前年五月,大霖雨杀麦,河溢东畿浸下田。已而不雨,至于八月,菽粟
死高田。三司有言:“前时溢博州,民冒河为言,得免租者盖万计。今岁秋
当租,惧民幸水旱因缘得妄免,以亏兵食,慎敕有司谨之。”朝廷因举田今,
约束州县吏。吏无远近,皆望风恶民言水旱,一以农田敕限,甚者笞而绝之。
畿之民诉其县,不听;则诉于开封,又不听;则相与聚立宣德门外诉于
宰相。于是遣吏四出视诸县。视者还,而或言灾或言否,然言否者十七八。
最后视者还,言民实灾,而吏徒畏约束以苟自免尔。天子闻之恻然,尽蠲畿
民之租。
余尝窃叹曰:民生幸而为畿民,有缓急,近而易知也。

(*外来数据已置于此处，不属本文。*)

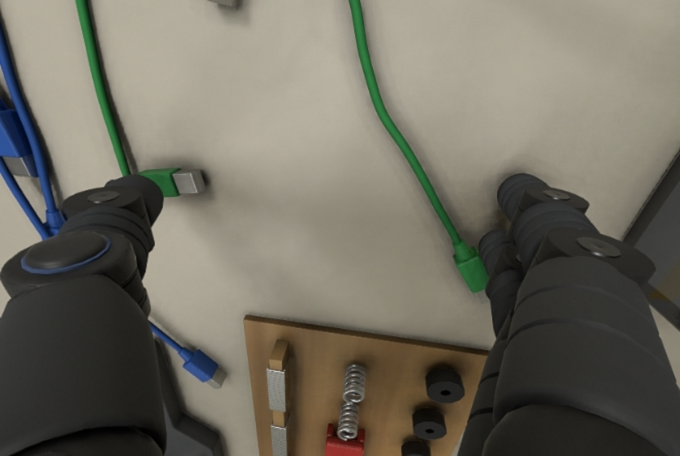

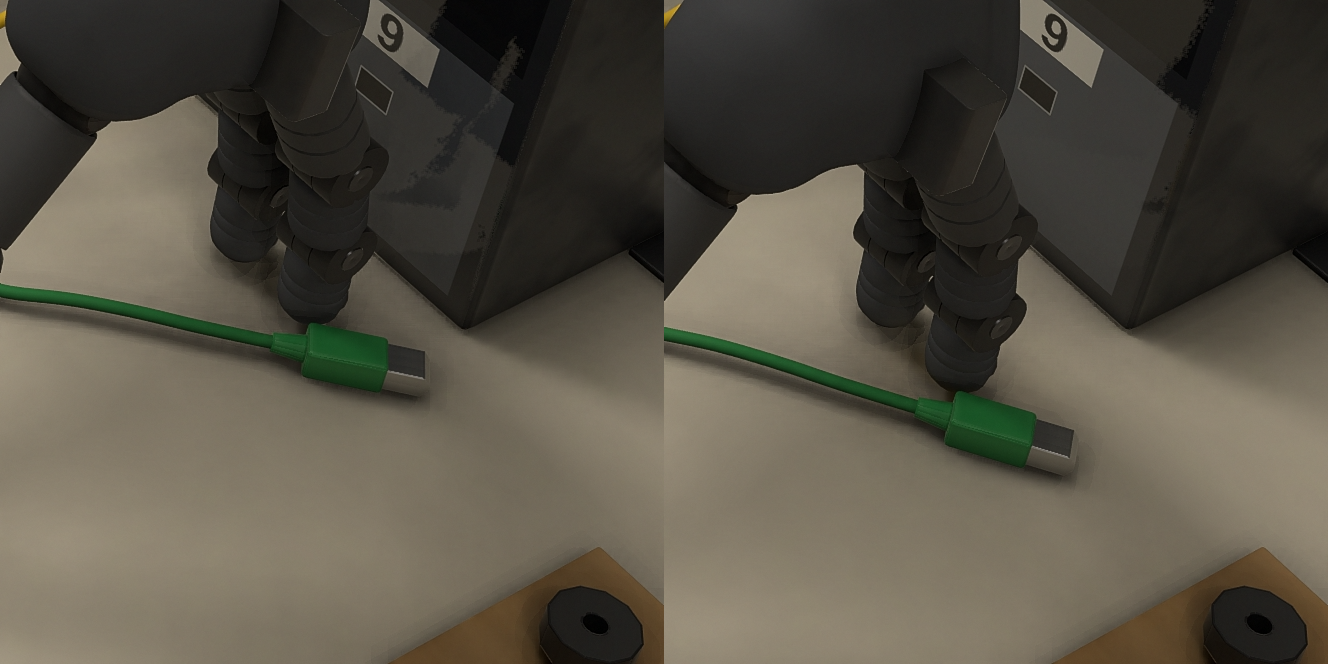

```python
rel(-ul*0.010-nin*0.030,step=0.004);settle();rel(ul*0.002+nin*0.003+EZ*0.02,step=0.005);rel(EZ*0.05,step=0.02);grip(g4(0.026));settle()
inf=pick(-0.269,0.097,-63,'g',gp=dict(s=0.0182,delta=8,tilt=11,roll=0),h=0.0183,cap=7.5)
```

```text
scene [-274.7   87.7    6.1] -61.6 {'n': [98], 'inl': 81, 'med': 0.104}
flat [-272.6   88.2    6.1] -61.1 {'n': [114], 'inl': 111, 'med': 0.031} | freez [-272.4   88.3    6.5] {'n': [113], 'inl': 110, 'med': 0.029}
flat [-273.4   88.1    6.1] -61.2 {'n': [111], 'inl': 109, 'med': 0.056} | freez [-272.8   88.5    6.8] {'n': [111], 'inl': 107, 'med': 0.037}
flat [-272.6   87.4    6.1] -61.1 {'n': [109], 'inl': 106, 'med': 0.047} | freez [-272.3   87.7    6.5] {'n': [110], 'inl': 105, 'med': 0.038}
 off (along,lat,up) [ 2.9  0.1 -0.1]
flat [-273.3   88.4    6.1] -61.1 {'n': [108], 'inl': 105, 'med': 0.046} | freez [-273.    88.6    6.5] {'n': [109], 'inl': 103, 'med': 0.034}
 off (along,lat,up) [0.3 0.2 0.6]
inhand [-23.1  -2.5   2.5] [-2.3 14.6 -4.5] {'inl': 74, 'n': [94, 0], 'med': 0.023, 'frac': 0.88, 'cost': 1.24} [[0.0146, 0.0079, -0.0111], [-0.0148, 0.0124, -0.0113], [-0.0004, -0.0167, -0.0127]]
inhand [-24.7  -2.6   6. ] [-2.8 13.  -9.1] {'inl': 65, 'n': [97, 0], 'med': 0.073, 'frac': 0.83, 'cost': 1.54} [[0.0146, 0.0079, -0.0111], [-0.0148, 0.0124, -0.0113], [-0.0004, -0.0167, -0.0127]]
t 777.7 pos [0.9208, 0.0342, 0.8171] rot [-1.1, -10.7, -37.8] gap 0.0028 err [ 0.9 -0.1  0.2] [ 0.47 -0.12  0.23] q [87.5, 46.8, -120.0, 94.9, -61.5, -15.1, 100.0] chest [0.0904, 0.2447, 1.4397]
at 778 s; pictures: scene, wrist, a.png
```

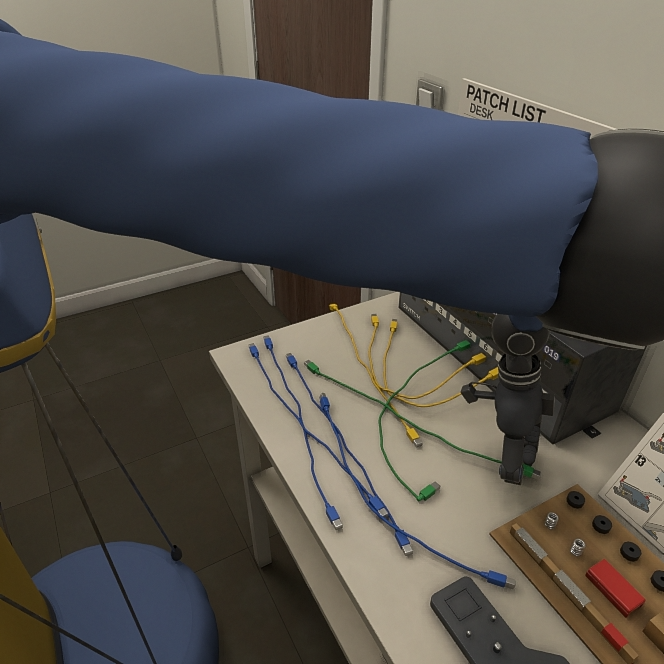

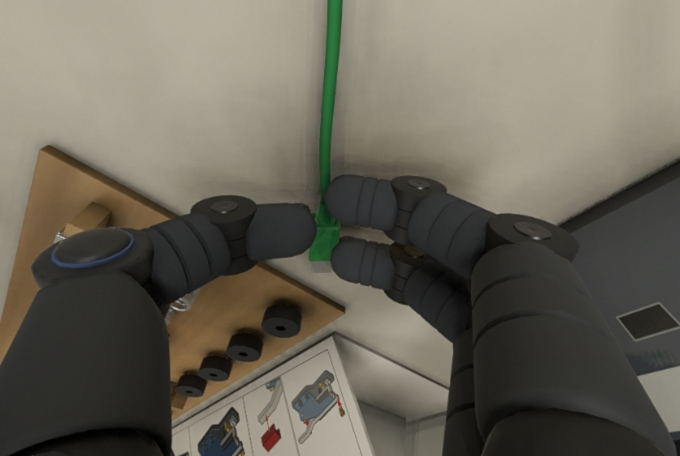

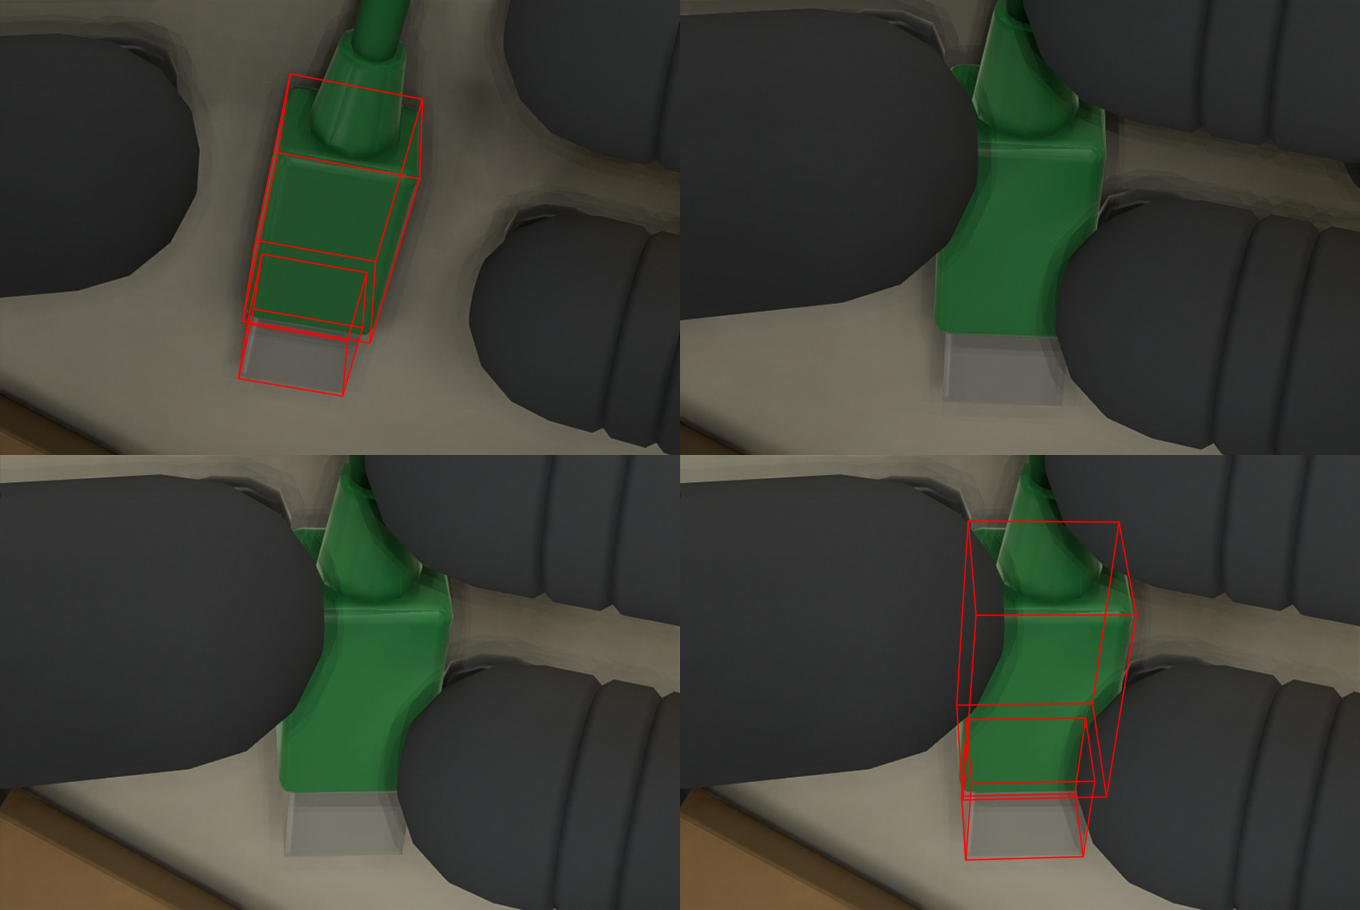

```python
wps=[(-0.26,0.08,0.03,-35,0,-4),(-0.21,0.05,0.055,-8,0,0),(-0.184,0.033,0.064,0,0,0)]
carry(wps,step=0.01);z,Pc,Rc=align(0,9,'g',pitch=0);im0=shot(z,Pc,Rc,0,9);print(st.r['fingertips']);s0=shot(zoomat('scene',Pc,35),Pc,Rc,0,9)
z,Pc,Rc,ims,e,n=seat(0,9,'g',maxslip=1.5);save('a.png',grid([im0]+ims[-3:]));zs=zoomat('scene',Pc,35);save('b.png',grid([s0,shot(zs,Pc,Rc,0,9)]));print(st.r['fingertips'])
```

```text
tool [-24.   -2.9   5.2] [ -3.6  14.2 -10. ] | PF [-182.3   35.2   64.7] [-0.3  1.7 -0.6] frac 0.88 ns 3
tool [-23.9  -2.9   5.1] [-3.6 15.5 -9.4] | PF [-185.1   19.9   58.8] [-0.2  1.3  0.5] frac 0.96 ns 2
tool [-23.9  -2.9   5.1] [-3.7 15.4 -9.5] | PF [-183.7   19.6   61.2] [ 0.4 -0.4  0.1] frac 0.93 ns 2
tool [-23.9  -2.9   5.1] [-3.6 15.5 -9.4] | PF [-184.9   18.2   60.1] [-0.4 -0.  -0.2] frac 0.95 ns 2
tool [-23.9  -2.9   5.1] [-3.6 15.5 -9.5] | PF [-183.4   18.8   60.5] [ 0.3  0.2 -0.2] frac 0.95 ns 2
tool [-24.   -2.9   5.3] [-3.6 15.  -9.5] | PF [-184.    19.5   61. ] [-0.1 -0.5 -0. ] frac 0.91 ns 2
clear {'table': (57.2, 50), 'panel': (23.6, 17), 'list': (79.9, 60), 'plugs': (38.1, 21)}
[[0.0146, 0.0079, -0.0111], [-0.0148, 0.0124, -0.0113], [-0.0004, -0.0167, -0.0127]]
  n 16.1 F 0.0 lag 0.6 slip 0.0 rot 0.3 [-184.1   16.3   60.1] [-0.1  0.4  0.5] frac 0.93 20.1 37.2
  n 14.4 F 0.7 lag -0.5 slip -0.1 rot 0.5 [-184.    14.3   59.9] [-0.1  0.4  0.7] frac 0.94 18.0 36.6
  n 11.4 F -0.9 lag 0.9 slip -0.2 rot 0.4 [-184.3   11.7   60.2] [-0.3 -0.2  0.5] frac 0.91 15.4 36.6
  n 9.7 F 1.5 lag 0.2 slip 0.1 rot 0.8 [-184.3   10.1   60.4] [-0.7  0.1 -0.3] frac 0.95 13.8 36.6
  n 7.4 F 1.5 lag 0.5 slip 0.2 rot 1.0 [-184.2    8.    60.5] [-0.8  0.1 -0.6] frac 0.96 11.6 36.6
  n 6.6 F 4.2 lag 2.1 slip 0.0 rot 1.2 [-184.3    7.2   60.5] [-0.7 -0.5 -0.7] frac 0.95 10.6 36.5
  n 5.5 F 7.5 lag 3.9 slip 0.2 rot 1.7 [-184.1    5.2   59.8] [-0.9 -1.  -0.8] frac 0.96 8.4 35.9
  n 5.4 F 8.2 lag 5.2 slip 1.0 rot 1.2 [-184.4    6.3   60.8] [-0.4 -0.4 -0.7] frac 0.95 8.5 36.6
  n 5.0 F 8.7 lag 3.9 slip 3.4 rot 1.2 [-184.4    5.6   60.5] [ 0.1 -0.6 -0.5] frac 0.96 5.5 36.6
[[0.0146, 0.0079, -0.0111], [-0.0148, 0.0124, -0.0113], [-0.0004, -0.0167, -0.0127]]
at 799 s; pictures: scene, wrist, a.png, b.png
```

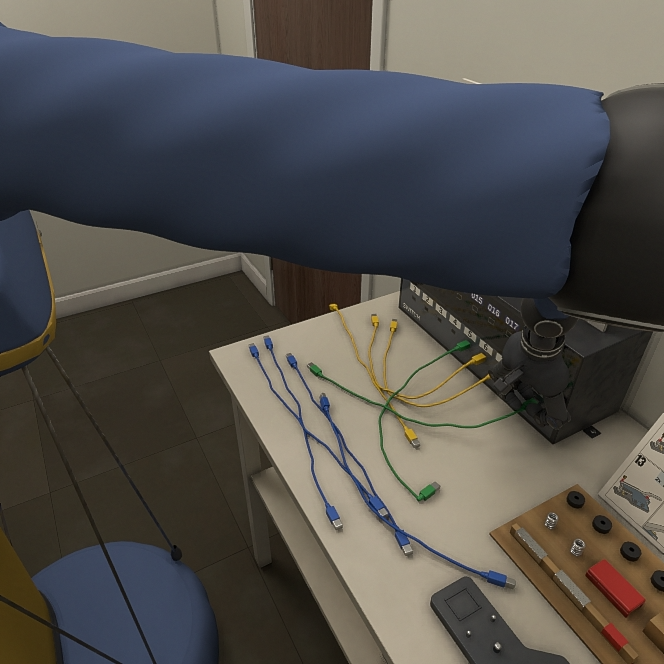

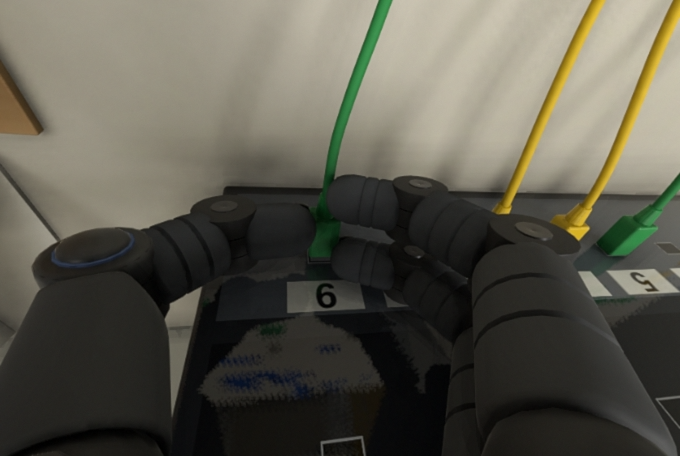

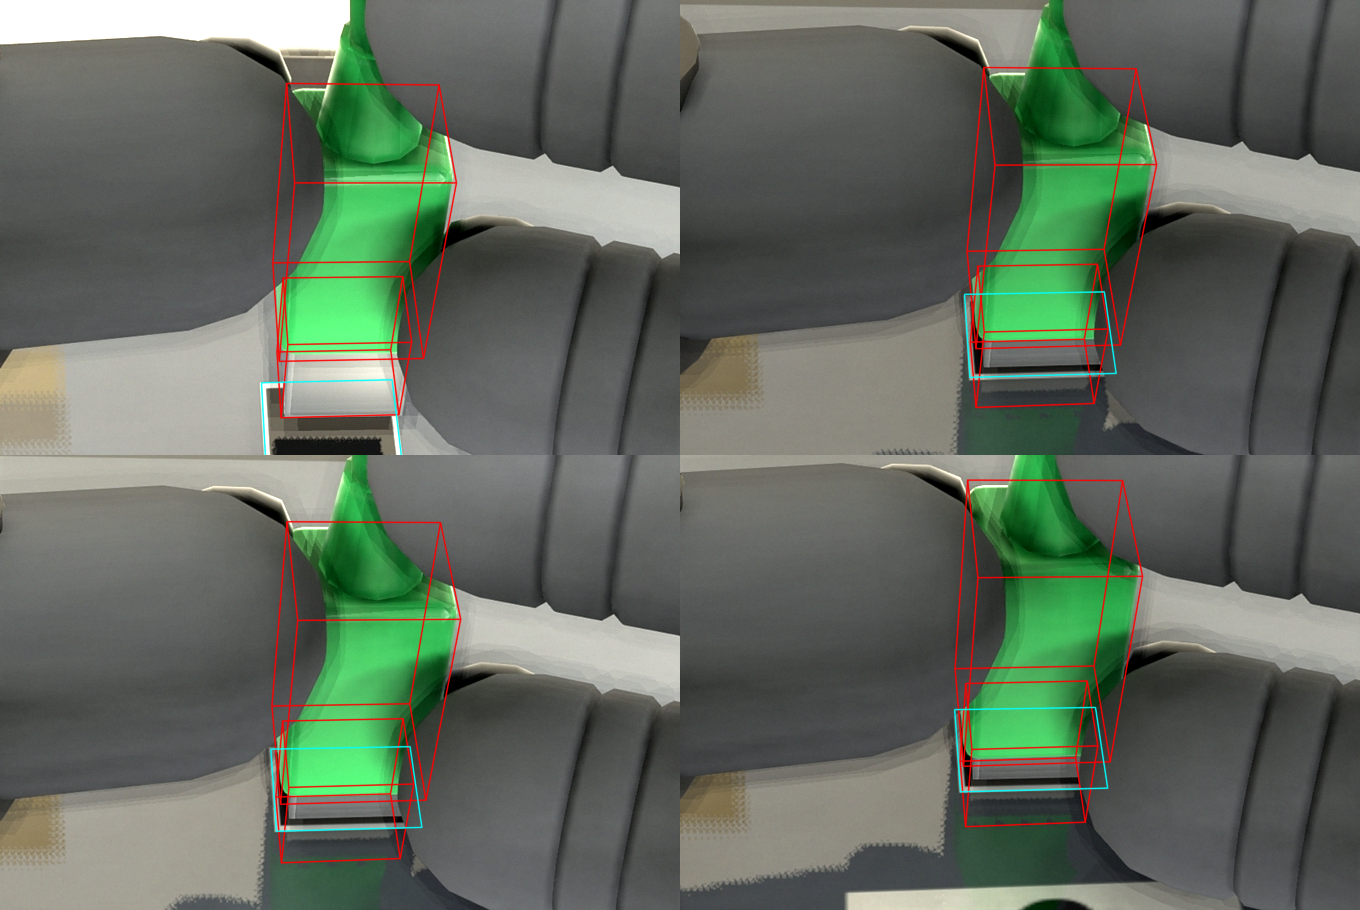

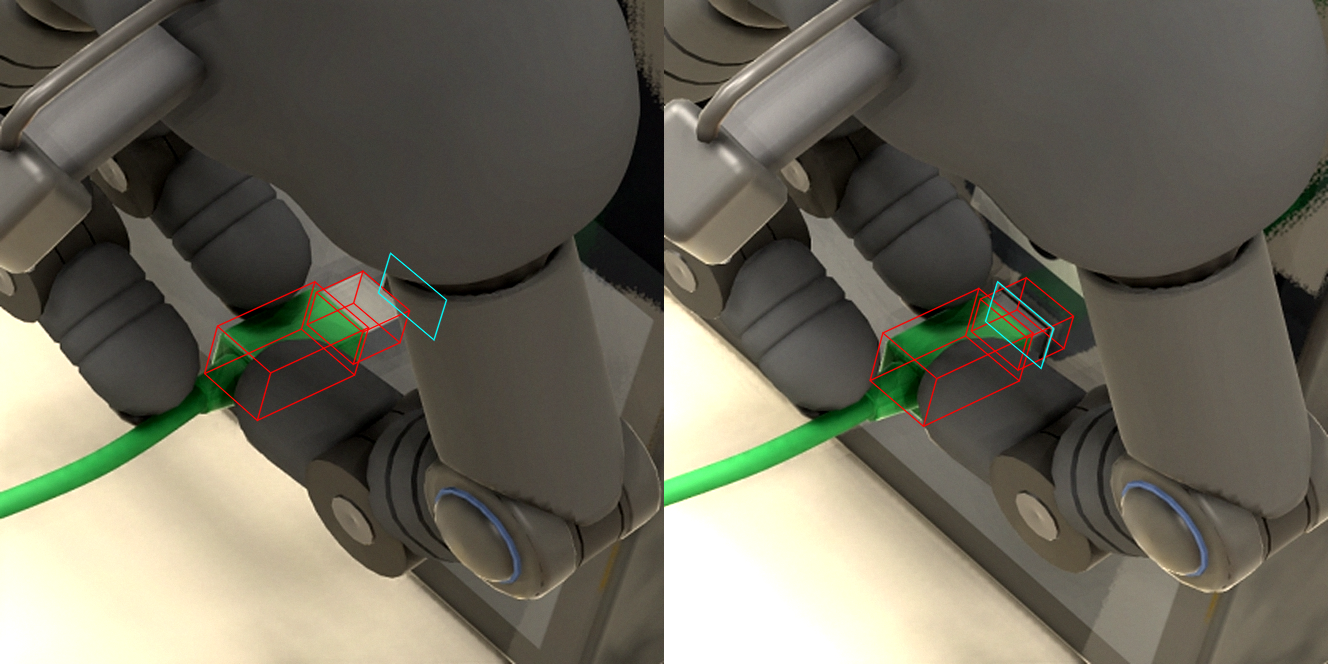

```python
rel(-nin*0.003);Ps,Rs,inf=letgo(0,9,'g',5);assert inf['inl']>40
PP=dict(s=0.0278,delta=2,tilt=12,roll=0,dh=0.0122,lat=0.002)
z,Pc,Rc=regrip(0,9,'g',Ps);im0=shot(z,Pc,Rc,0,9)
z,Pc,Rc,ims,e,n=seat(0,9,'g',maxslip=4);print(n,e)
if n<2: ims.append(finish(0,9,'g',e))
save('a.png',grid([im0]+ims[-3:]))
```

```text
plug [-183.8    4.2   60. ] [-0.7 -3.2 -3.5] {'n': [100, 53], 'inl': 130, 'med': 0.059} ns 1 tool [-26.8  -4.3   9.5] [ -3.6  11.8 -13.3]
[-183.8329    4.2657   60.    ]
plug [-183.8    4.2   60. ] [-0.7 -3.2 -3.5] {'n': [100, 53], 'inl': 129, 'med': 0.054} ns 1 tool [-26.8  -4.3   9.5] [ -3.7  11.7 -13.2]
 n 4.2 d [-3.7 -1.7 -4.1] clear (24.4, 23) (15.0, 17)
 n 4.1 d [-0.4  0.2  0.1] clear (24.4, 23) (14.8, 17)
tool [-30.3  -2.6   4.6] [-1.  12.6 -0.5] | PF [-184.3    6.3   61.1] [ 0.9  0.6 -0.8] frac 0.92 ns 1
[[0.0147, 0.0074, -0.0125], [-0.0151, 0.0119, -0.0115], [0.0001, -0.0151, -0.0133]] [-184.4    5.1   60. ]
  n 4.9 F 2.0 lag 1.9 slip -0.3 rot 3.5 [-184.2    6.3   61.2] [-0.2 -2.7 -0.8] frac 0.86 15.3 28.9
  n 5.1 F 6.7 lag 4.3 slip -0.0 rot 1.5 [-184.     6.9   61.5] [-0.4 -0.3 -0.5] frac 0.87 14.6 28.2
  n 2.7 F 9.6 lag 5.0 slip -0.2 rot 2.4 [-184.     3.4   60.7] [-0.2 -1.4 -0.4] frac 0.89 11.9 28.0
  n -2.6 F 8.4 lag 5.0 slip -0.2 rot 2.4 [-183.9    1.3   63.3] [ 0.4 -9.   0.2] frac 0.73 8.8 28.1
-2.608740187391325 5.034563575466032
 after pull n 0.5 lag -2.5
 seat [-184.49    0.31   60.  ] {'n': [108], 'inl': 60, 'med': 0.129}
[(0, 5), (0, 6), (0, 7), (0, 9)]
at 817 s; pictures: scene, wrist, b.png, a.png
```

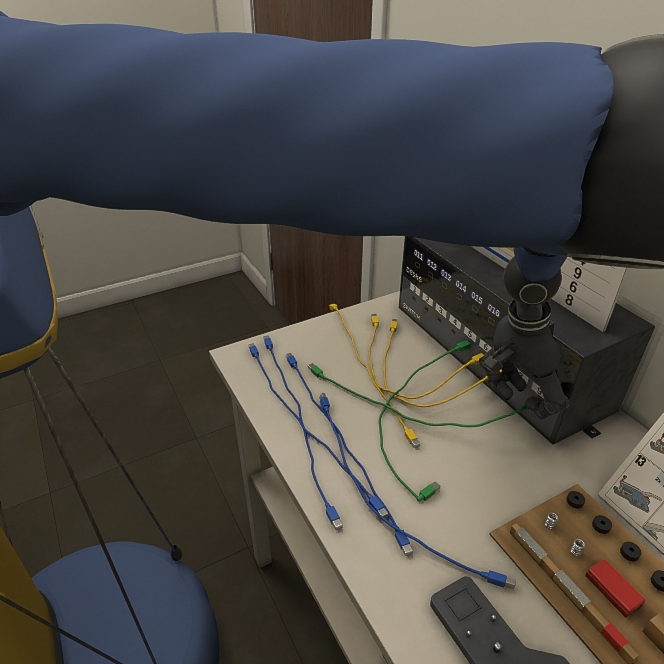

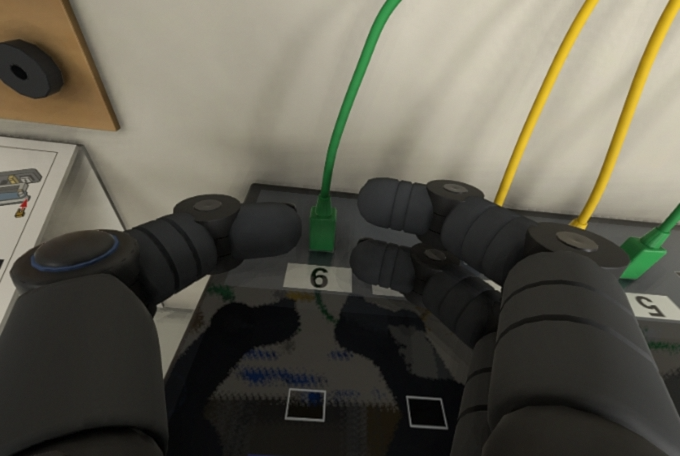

雨降于天,河溢
于地,与赤日之出,是三者,物之易见也。前二三岁旱蝗相连,朝廷岁岁随
其灾之厚薄,蠲其赋之多少;至兵食不足,则岁籴或入粟以爵而充之。是在
上者之爱人,而仁人之心易恻也。以易知之近,言易见之事,告易恻之仁,
然吏一壅之,几不得达。况四海之大,几万里而远,事之难知不若霖潦赤日
之易见者何数!使上有恻之之心不得达于下,下有思告之苦不得通于上者,
吏居其间而壅之尔。可胜叹哉!
扶风为县,限关之西,距京师在千里外。民之不幸而事有隐微者何限!
其能生死曲直之者,令与主簿、尉三人。而民之志得不壅而闻于州,州不壅
而闻于上;县不壅而民志通者,令与主簿、尉达之而已。
王君圣纪主簿于其县。圣纪好学有文,佐是县也,始试其为政焉,故以
夫素所叹者告之。
景祐三年二月二十四日,庐陵欧阳修序。